Implikasi Untuk Indonesia
Meskipun peringatan ini dikeluarkan untuk wilayah Amerika Serikat, ancaman ini berlaku secara global termasuk untuk Indonesia.
- Hampir semua infrastruktur kritis di Indonesia menggunakan merek perangkat PLC yang sama yang menjadi target serangan ini
- Banyak operator di Indonesia bahkan belum menerapkan segmentasi jaringan yang memisahkan OT dari jaringan kantor
- Patch management untuk perangkat OT masih sangat lemah karena kekhawatiran akan gangguan operasional
Langkah-langkah Mitigasi Yang Harus Segera Dilakukan
- Segmenkan jaringan OT – Jangan biarkan jaringan OT dapat diakses dari jaringan kantor tanpa kontrol akses yang ketat
- Terapkan patch CVE-2021-22681 pada semua perangkat Rockwell Automation yang Anda miliki
- Aktifkan monitoring anomali – Perangkat OT biasanya memiliki pola traffic yang sangat stabil, setiap penyimpangan harus segera diinvestigasi
- Ubah password default – 60% perangkat OT di dunia masih menggunakan password bawaan pabrik
- Jangan tunda patch – Riset menunjukkan rata-rata celah keamanan OT dieksploitasi dalam 72 jam setelah diumumkan
Kesimpulan
Serangan ini menandai babak baru dalam ancaman siber.

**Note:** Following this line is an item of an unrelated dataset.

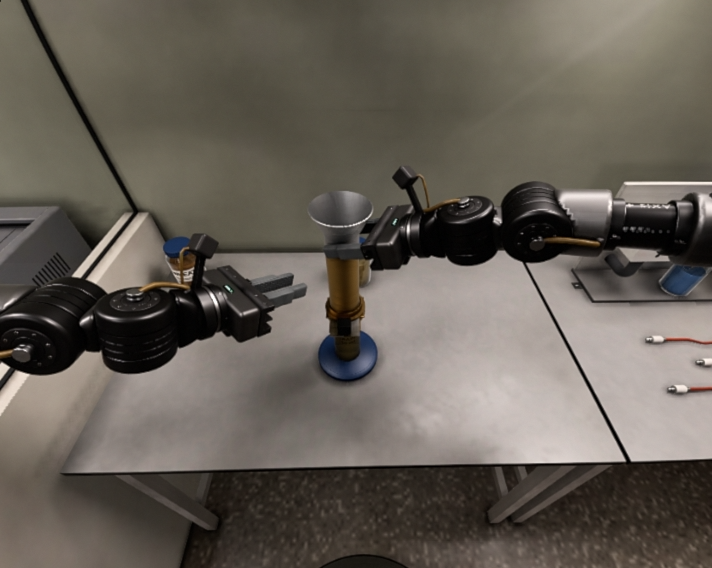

Untuk pertama kalinya, grup peretasan negara secara terbuka dan aktif menyerang infrastruktur fisik dengan tujuan untuk menyebabkan gangguan, bukan hanya mencuri data.
Untuk operator infrastruktur di Indonesia, ini adalah peringatan keras. Ancaman ini bukan lagi sesuatu yang terjadi di negara lain – ini sudah terjadi, dan akan sampai ke sini cepat atau lambat. Waktu untuk mempersiapkan adalah sekarang, bukan setelah serangan terjadi.